Unterschiedliche Rechtssysteme, versteckte Kosten, Steuern und Abgaben behindern den grenzüberschreitenden Online-Warenverkehr ebenso wie unterschiedliche Regelungen zur Rückerstattung, zum Widerruf oder zu Garantiefristen. Obgleich sich die meisten dieser Regelungen aus dem EU-Recht ergeben, gelten sie nicht überall in der EU genau im gleichen Umfang, weil die nationalen Gesetzgeber das Europarecht angepasst oder darüber hinausgehende Rechtsvorschriften erlassen haben. Wollte ein Händler in alle EU-Mitgliedstaaten verkaufen, so müsste er sich zu 27 verschiedenen nationalen Regelungen juristisch beraten lassen. Besonders für kleine Unternehmen können die damit verbundenen Kosten untragbar sein. Deshalb weigern sich viele Händler, Kunden im Ausland zu beliefern. Folglich bleibt den betreffenden Verbrauchern der Zugang zu konkurrenzfähigen Angeboten im Ausland verwehrt.
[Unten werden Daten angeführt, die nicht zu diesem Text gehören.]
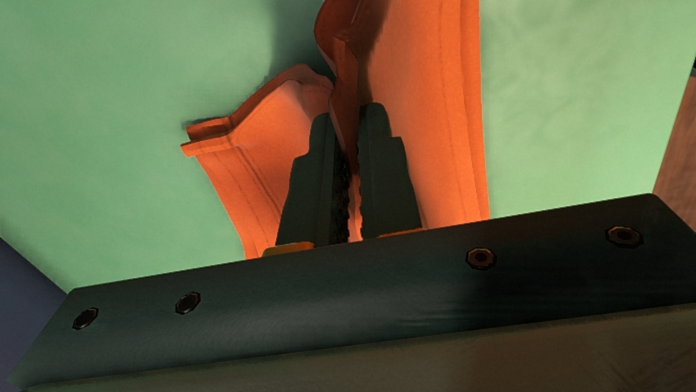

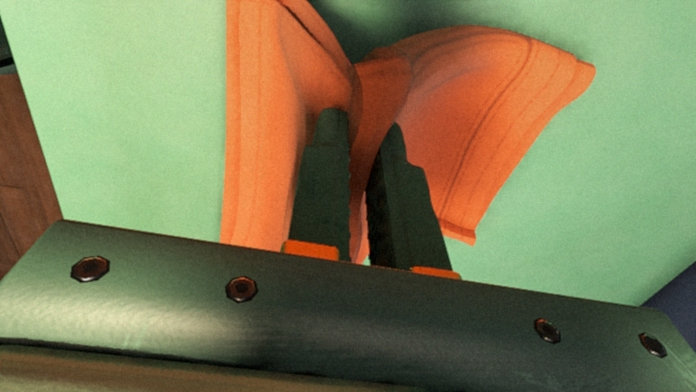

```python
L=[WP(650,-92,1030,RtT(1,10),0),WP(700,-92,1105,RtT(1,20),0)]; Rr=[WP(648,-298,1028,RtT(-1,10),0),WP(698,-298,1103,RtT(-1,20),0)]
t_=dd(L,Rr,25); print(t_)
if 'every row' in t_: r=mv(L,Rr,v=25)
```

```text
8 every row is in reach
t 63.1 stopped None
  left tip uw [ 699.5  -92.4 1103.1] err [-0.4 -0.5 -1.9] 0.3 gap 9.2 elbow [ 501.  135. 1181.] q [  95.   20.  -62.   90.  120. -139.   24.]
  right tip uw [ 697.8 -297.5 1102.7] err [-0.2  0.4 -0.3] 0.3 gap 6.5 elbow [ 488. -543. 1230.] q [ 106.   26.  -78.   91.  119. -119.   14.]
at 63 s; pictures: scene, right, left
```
Neue Verbraucherschutzrichtline

Europaparlament in Brüssel: Neue Richtlinie in ArbeitBild: dpa

Seit Oktober 2008 schmort ein Entwurf der EU-Kommission in den Gremien, die Verbraucherschutzregeln in der EU weitgehend zu harmonisieren. Eine entsprechende Richtlinie wurde Anfang Februar vom zuständigen Ausschuss des Europaparlaments verabschiedet. Allerdings: Wenn der Text in dieser Form in Kraft tritt, haben die EU-Staaten nicht mehr das Recht, eigene höhere Schutzstandards zu beschließen, monieren die linken Fraktionen im Europaparlament. Über den Text muss nun das Plenum des Europaparlaments abstimmen, was in einigen Wochen geschehen soll. Die EU-Volksvertretung hat in der Frage ein Mitentscheidungsrecht. Parlament und Ministerrat, in dem die 27 EU-Staaten vertreten sind, müssen sich somit auf eine gemeinsame Position einigen.

Bo Jensen von Kelkoo Deutschland hofft dennoch auf eine baldige Einigung. Schließlich würde die Vereinfachung der Regelungen und die Beseitigung der Beschränkungen dazu beitragen, den Wettbewerb zu öffnen. "Ein Online-Binnenmarkt würde den Unternehmen eine größere Chance geben, grenzüberschreitenden Handel zwischen den EU-Mitgliedsstaaten online zu betreiben und letztlich zu mehr Vertrauen bei den Verbrauchern führen." Und womöglich gar zu mehr Wettbewerb und niedrigeren Preisen.